A 42-year-old female had been diagnosed with type 1 DM when she was 11. She was found to have proteinuria and hypertension when she was 18, and an increment in creatinine (1.6 mg/dL) was observed when she was 20. She had laser treatment for retinopathy in the same year, and she started to undergo HD for ESRD when she was 30. On her admission to our hospital in May 2006, she was suffering from a dry skin lesion on her left heel. On physical examination, the body temperature was found to be 38.2°C and blood pressure was 160/100 mmHg. Peripheral pulses in the lower extremity were hardly palpable and a lesion on the left heel was noted. Funduscopic examination revealed diabetic proliferative retinopathy and laser spots. The laboratory findings are shown in . Serum Ca and P were 9.9 and 7.2 mg/dL, respectively. Serum PTH was slightly elevated. RF, ANA, p- and c-ANCAs, hepatitis B, C and HIV serologies, anticardiolipin antibody, and cryoglobulin were negative. Protein C, S, and antithrombin III levels were normal. Telecardiography showed cardiomegaly and a blunted right sinus. Echocardiography revealed systolic and diastolic dysfunction. Metastatic calcification along the vasculature was detected on direct X-rays of the lower extremities. Parathyroid scintigraphy was normal.

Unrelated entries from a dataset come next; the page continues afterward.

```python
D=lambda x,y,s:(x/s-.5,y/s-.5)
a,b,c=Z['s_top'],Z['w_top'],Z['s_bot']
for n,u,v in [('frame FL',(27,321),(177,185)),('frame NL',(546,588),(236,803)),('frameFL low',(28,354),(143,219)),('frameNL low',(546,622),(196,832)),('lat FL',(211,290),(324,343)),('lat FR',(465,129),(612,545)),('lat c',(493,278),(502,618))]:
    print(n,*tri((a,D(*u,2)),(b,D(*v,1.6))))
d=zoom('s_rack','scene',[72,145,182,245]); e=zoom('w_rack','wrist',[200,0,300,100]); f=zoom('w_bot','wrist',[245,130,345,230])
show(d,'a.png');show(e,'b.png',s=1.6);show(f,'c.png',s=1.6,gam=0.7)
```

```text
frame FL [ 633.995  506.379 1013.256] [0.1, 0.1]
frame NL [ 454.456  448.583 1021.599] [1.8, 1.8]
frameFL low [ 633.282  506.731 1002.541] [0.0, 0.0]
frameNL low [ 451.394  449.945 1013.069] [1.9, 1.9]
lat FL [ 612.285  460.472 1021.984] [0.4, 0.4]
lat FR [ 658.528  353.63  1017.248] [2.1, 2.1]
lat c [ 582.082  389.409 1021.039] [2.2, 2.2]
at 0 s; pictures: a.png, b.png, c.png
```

Although tissue cultures obtained from the lesion over the heel remained sterile, blood cultures yielded gram-positive and gram-negative cocci and Staphylococcus epidermidis. Tuberculosis culture was negative. Doppler USG demonstrated an atherosclerotic plaque causing 30–40% stenosis in the left femoral artery, which was hemodynamically nonsignificant. Vancomycin and neutramycin were administered to the patient with severe sepsis. She was transferred to the intensive care unit as her clinical situation worsened, and died on the 14th day of follow-up.

DISCUSSION

Calciphylaxis, once considered as a rare condition, has been reported to have an annual incidence of 1% and a prevalence of 4% in dialysis patients.Citation8,10,11 Its incidence has increased significantly in the last decade, with estimates ranging up to 5% of dialysis-dependent patients.Citation12 It occurs mainly in patients with ESRD on dialysis but can be observed predialysis and after transplantation.Citation13–17 Although calciphylaxis is almost specific for ESRD, some subjects with normal renal function have been also reported.Citation18,19

Calciphylaxis is characterized by small-vessel calcification and cutaneous necrosis.Citation20,21 Skin and subcutaneous tissues are the most common sites affected. However, skeletal and heart muscle, joint, lung, eye, penis, breast, pancreas, and intestinal tissue involvements have also been reported.Citation22–32 Lesions begin characteristically as a livedo reticularis pattern of mottling with violaceous, superficial, tender nodules with palpable subcutaneous deposits of Ca or thickened blood vessels.Citation5,12,33,34 Lesions progress to ulceration and become hemorrhagic with dry necrosis.Citation5,10,33,35 The most distinctive characteristic of calciphylaxis is severe pain, which is not usually responsive to standard analgesics. Weenig et al. reported that 63 of their 64 (98%) patients complained having severe pain.Citation15 Although ulcerations are hallmark for calciphylaxis, patients presenting with nonulcerating lesions have been reported by Fine et al.Citation10 The same authors reported approximately twofold increase in mortality when ulcerations develop. Calciphylaxis may develop in an acral pattern or may involve proximal parts of the extremities such as thighs or buttocks. In general, distal lesions appear to have a better survival rate.Citation12 Lesions are frequently symmetric. It has a tendency toward involving adipose-rich sites of the body.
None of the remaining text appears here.